Traditional perimeter defense? Useless. You invited the attacker in through the front door and handed them a badge.
What this means for every software team
This isn’t just a SolarWinds problem. If you build software – any software – your build pipeline is now a tier-one attack surface. Full stop.
Think about your own CI/CD for a minute. Who has access to your build servers? Are they segmented from the rest of your network? Do you have integrity checks on your build artifacts beyond “it compiled successfully”? Can you reproduce a build from source and get the same binary?
Most teams I consult with can’t answer yes to any of these. That’s terrifying.
Your build system deserves the same paranoia you apply to production databases. Maybe more. A compromised database leaks data. A compromised build pipeline lets an attacker ship whatever they want to all your customers, signed with your name.
If you run SolarWinds Orion
Stop reading my opinions and go do these things:
- Find every Orion instance. Every single one. The ones you forgot about in the lab environment count too. Check service accounts. Check any system that touches those servers.
- Isolate first, investigate second. Don’t wipe anything yet. You need the forensic evidence. Pull the network cables (metaphorically – VLAN isolation works) and start preserving logs.
- Assume credential compromise. Any credential that Orion could touch? Reset it. Domain admin accounts that Orion’s service account had access to? Reset those too. Assume the worst.
- Watch for lateral movement. The initial backdoor is just the beginning. Sophisticated actors establish multiple persistence mechanisms. The Orion compromise was the door. They’ve had months to furnish the house.
- Get help. This isn’t the time for pride. Engage your IR retainer. Call CISA. Coordinate with your legal team because disclosure obligations are going to be a mess.
The bigger lesson: trust is a vulnerability
We built modern software deployment on trust chains. I trust my package manager. My package manager trusts the maintainer. The maintainer trusts their CI system. The CI system trusts the dependencies it pulls. Every link in that chain is a potential SolarWinds.

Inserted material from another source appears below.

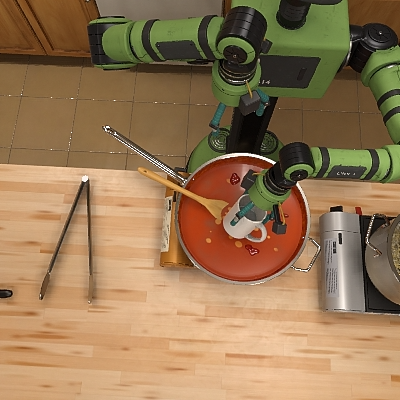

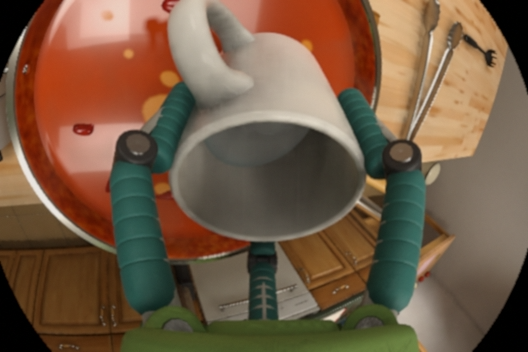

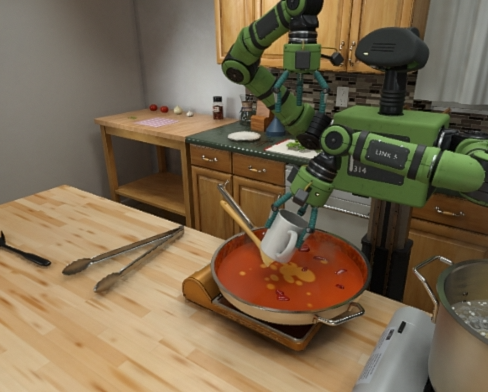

I’ve been saying this for years: your software supply chain is your weakest link. Nobody wanted to hear it because fixing it’s hard and expensive and slows things down. Well. Here we’re.
What actually helps:
- Treat build infrastructure like crown jewels. Separate networks. Restricted access. Full audit logging. The same controls you put on your production database.

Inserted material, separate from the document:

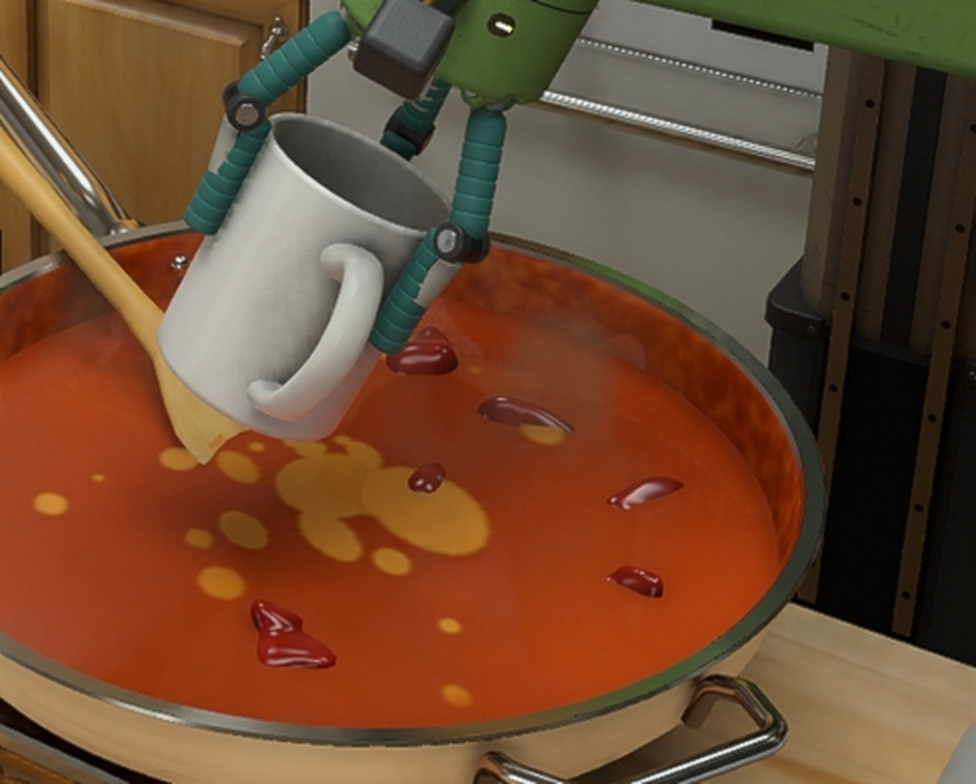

- Reproducible builds. If you can rebuild from source and get a different binary, you can’t verify integrity. Period.
- Egress filtering. Your build servers have no business talking to arbitrary internet hosts. Lock it down.
- Software bill of materials. You need to know exactly what’s in your software. Not approximately. Exactly. Every dependency, every transitive dependency, every build tool.

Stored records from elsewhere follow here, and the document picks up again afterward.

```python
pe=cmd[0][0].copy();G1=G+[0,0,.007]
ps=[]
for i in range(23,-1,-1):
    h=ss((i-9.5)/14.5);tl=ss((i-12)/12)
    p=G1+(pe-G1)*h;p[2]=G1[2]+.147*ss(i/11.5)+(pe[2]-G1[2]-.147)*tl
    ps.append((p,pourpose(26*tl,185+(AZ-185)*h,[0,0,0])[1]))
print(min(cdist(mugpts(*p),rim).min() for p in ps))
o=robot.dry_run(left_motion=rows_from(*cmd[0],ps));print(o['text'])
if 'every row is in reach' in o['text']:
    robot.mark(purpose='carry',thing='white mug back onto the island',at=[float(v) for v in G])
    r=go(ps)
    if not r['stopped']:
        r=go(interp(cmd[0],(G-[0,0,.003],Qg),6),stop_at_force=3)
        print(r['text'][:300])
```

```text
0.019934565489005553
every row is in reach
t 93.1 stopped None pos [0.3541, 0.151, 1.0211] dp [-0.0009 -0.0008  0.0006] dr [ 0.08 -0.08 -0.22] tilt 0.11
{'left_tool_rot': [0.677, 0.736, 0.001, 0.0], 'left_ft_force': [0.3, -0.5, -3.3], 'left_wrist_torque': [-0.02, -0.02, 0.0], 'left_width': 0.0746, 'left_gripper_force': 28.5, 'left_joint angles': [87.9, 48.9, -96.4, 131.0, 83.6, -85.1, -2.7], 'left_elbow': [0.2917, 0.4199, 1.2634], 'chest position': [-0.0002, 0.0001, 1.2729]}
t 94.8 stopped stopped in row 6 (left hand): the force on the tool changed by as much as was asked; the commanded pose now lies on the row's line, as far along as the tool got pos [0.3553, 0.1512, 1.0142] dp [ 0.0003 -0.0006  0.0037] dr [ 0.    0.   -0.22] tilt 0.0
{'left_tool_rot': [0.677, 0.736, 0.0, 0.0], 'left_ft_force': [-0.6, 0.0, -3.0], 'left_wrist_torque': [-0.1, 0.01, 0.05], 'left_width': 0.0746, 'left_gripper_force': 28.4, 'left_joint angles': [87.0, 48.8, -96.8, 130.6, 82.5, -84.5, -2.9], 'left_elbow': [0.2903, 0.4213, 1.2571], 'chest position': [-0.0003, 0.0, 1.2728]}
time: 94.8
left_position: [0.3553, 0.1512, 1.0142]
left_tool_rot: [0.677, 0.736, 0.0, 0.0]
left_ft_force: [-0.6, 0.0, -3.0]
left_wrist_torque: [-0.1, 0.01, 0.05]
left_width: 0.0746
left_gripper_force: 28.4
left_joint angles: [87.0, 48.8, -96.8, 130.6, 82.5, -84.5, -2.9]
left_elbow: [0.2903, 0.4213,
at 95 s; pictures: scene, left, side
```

- Behavioral detection over signatures. A signed binary doing DNS lookups to avsvmcloud[.]com is still suspicious. Stop relying only on known-bad indicators.
What I expect happens next
The investigation will expand. More victims will be identified. There will be congressional hearings. There will be a lot of finger-pointing at SolarWinds. Some of it deserved.
But the real question every CTO should be asking right now isn’t “are we a SolarWinds customer?” It’s “could this happen to us as a vendor?” Because the attackers didn’t pick SolarWinds because they were uniquely careless. They picked SolarWinds because they were ubiquitous. Any widely-deployed software with a build pipeline connected to the internet is a potential target.
We’re going to see more of these. This isn’t the last supply-chain attack. It’s the one that finally made people pay attention.
Secure your build pipelines. Verify your dependencies. And maybe reconsider that automatic update policy you’ve been running on faith.
I’ll write more as the situation develops. For now: assume breach, verify everything, trust nothing.